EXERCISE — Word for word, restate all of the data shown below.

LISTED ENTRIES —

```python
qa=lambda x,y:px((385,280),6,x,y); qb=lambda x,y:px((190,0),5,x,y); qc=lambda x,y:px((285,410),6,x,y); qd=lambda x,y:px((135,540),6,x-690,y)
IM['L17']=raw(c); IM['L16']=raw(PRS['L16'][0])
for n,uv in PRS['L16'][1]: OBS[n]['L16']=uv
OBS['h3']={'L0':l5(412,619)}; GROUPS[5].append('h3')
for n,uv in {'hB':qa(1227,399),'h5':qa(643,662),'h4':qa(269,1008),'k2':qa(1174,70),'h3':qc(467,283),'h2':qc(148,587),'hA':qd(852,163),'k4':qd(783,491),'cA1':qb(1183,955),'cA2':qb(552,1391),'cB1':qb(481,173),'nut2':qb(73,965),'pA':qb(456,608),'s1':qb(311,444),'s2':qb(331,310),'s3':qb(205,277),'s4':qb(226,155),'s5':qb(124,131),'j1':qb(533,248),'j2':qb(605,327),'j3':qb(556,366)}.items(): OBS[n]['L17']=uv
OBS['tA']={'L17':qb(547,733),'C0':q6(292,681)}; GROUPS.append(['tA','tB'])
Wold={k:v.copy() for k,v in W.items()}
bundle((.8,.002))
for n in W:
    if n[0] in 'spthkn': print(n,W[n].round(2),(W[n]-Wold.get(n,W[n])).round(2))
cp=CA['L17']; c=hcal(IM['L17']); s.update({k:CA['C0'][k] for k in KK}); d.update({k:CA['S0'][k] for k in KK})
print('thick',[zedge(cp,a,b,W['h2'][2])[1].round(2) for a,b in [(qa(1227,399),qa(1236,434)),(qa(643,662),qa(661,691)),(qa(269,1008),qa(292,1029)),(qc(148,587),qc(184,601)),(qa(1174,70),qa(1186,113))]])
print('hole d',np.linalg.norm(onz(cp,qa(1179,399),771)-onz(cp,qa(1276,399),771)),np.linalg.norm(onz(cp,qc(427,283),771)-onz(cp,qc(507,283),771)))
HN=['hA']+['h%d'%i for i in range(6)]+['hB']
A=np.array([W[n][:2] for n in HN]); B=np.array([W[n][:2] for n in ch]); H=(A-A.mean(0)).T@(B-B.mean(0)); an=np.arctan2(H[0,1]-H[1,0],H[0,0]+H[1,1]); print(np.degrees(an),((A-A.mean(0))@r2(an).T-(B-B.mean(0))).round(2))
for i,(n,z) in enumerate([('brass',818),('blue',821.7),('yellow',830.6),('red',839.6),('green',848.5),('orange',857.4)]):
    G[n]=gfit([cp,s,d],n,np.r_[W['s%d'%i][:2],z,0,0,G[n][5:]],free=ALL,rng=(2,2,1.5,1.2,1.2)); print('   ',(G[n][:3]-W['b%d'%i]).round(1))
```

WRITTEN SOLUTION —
```python
qa=lambda x,y:px((385,280),6,x,y); qb=lambda x,y:px((190,0),5,x,y); qc=lambda x,y:px((285,410),6,x,y); qd=lambda x,y:px((135,540),6,x-690,y)
IM['L17']=raw(c); IM['L16']=raw(PRS['L16'][0])
for n,uv in PRS['L16'][1]: OBS[n]['L16']=uv
OBS['h3']={'L0':l5(412,619)}; GROUPS[5].append('h3')
for n,uv in {'hB':qa(1227,399),'h5':qa(643,662),'h4':qa(269,1008),'k2':qa(1174,70),'h3':qc(467,283),'h2':qc(148,587),'hA':qd(852,163),'k4':qd(783,491),'cA1':qb(1183,955),'cA2':qb(552,1391),'cB1':qb(481,173),'nut2':qb(73,965),'pA':qb(456,608),'s1':qb(311,444),'s2':qb(331,310),'s3':qb(205,277),'s4':qb(226,155),'s5':qb(124,131),'j1':qb(533,248),'j2':qb(605,327),'j3':qb(556,366)}.items(): OBS[n]['L17']=uv
OBS['tA']={'L17':qb(547,733),'C0':q6(292,681)}; GROUPS.append(['tA','tB'])
Wold={k:v.copy() for k,v in W.items()}
bundle((.8,.002))
for n in W:
    if n[0] in 'spthkn': print(n,W[n].round(2),(W[n]-Wold.get(n,W[n])).round(2))
cp=CA['L17']; c=hcal(IM['L17']); s.update({k:CA['C0'][k] for k in KK}); d.update({k:CA['S0'][k] for k in KK})
print('thick',[zedge(cp,a,b,W['h2'][2])[1].round(2) for a,b in [(qa(1227,399),qa(1236,434)),(qa(643,662),qa(661,691)),(qa(269,1008),qa(292,1029)),(qc(148,587),qc(184,601)),(qa(1174,70),qa(1186,113))]])
print('hole d',np.linalg.norm(onz(cp,qa(1179,399),771)-onz(cp,qa(1276,399),771)),np.linalg.norm(onz(cp,qc(427,283),771)-onz(cp,qc(507,283),771)))
HN=['hA']+['h%d'%i for i in range(6)]+['hB']
A=np.array([W[n][:2] for n in HN]); B=np.array([W[n][:2] for n in ch]); H=(A-A.mean(0)).T@(B-B.mean(0)); an=np.arctan2(H[0,1]-H[1,0],H[0,0]+H[1,1]); print(np.degrees(an),((A-A.mean(0))@r2(an).T-(B-B.mean(0))).round(2))
for i,(n,z) in enumerate([('brass',818),('blue',821.7),('yellow',830.6),('red',839.6),('green',848.5),('orange',857.4)]):
    G[n]=gfit([cp,s,d],n,np.r_[W['s%d'%i][:2],z,0,0,G[n][5:]],free=ALL,rng=(2,2,1.5,1.2,1.2)); print('   ',(G[n][:3]-W['b%d'%i]).round(1))
```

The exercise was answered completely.